IV.

He was growing more and more in love with this self-contained, charming, young New Englander. It had come to a time when he felt that he must speak. They had been at No. 41 now these four weeks, aunt and niece, and yet they had managed to preserve their distance. He was no nearer than the day they arrived.

He reflected that the pleasant little daily comedy which had amused him so entirely would have to be given up the instant he made known to her his state of feeling. But at the same time he felt he could act out the equivocation no longer. He must, as a gentleman, make a clean breast of his deception. Archibald had seen a great deal of women, and he believed that he understood them pretty well. He believed he understood Miss Price well enough to reckon upon the flattery of her sudden fascination that first day, for him, as the cause of his deceit. He planned to boldly tell her this, one day, while they were waiting for Miss Perkins to revolve around the “Belt Line.” But Elvira turned the conversation against his will. She seemed to have remarkable intuitions, this strange creature! Perhaps she had an intuition then. At any rate, she announced their determination to return to East Village the following Saturday.

“Father writes that his ague is no better—that I must come home,” she said. “There are, besides, the preserves——”

Archibald expressed no surprise. “If you go,” he said, “I think I’ll take a run up there also.

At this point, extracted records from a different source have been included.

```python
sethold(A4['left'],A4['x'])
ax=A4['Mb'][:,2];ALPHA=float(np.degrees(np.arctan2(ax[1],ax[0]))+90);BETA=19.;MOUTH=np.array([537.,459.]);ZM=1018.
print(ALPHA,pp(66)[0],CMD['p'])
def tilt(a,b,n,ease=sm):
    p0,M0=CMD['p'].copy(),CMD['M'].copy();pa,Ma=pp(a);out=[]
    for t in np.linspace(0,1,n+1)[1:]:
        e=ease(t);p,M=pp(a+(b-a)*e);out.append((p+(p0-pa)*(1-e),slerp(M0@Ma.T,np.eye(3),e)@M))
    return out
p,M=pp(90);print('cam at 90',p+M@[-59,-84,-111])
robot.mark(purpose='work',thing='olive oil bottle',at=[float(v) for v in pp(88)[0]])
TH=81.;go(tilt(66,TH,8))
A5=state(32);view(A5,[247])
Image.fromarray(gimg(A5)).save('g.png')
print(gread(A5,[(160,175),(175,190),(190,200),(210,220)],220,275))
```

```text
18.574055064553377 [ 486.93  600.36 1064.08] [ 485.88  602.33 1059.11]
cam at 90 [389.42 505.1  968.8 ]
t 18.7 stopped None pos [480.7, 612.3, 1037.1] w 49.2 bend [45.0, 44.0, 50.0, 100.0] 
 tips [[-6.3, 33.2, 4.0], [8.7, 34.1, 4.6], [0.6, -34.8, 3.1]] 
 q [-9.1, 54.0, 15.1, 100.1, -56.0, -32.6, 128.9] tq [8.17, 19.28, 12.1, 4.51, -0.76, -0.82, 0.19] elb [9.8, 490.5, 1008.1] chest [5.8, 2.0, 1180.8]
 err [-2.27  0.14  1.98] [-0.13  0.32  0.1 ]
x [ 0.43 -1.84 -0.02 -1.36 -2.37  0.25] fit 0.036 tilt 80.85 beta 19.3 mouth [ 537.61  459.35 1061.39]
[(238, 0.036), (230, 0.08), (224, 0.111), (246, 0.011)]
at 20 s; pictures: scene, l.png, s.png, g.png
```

I have the greatest curiosity about East Village.”

“There is nothing—it is dreadfully—I wouldn’t have you visit East Village for all the world!”

“Why?”

“Because—” she replied, sedately.

Recognizing this as a sufficient reply, Archibald took a seat on the sofa near her. She was in one of her pretty, soft, white muslins, tied, this evening, with ribbons of the very latest shade of fashionable apple-green. He had noticed the steady growth of fashion in the girl’s appearance, but he was not quite prepared for the dozen silver bangles, which jingled as she raised her hand to her hair. She had a pretty arm and hand, and were it not for the bangles, which somehow altered the current of his thought, he had nerved himself up to the point of taking, or trying to take, her hand in his, and telling her in a manly way his story. The bangles, however, don’t you know, diverted him. He could not be serious. He laughed. It was as if he had happened upon a wood nymph in seven-button kid gloves! She misinterpreted his laughter, believing that he intended to ridicule the pastoral delights of East Village.

“I’m not ashamed of Vermont,” she said, drawing away a little. “I can’t bear to have it laughed at. You would laugh at East Village, Mr. Archibald—you laugh at everything. You are not sincere. You have too much of the city in you—too much of its glitter and—” She caught his eyes directed laughingly upon her bangles, and blushed guiltily.

“Time works its changes, don’t you know,” he said. “Even you, Miss Elvira, are a little affected.”

“I hate myself for it,” she said; “I do find myself growing to like things I never cared for before. I think of what I have on from morning to night,” she confessed, guiltily, with an imploring glance at her landlord.

“Can the dead dulness of midsummer in the city have wrought so wondrous a change?” he laughed. “How very gay, really, you will be next winter.”

“Seriously,” said Elvira, “I look forward to a visit to East Village as a complete change and rest. When I think of the white, dead walls of our meetinghouse, I am glad; when I think of the lack of color in everybody up there, it makes me glad; when I think of the plainness of everything, the simpleness, the truth of everything, I’m glad to go back. But don’t you—don’t come up to Vermont, Mr. Archibald. Really, please, don’t.”

Again Archibald felt impelled to seize her white, pretty hand, and tell his story. He had never come to so intimate a point before. What chance had he ever to come so near again? All that his mother and sisters could write would have no effect upon him now. All that his friends at the club would say, all that his Aunt Newbold would say—his Aunt Newbold was the formidable dragon of his family—nothing, he felt sure, would alter his mind. He had deliberated a month, he would deliberate no more. Besides, she was going away; perhaps if he did not speak his opportunity would never again occur. He paled a little as he was about to open his lips.

Bother!

The chalk-faced maid entered with a card on a silver tray.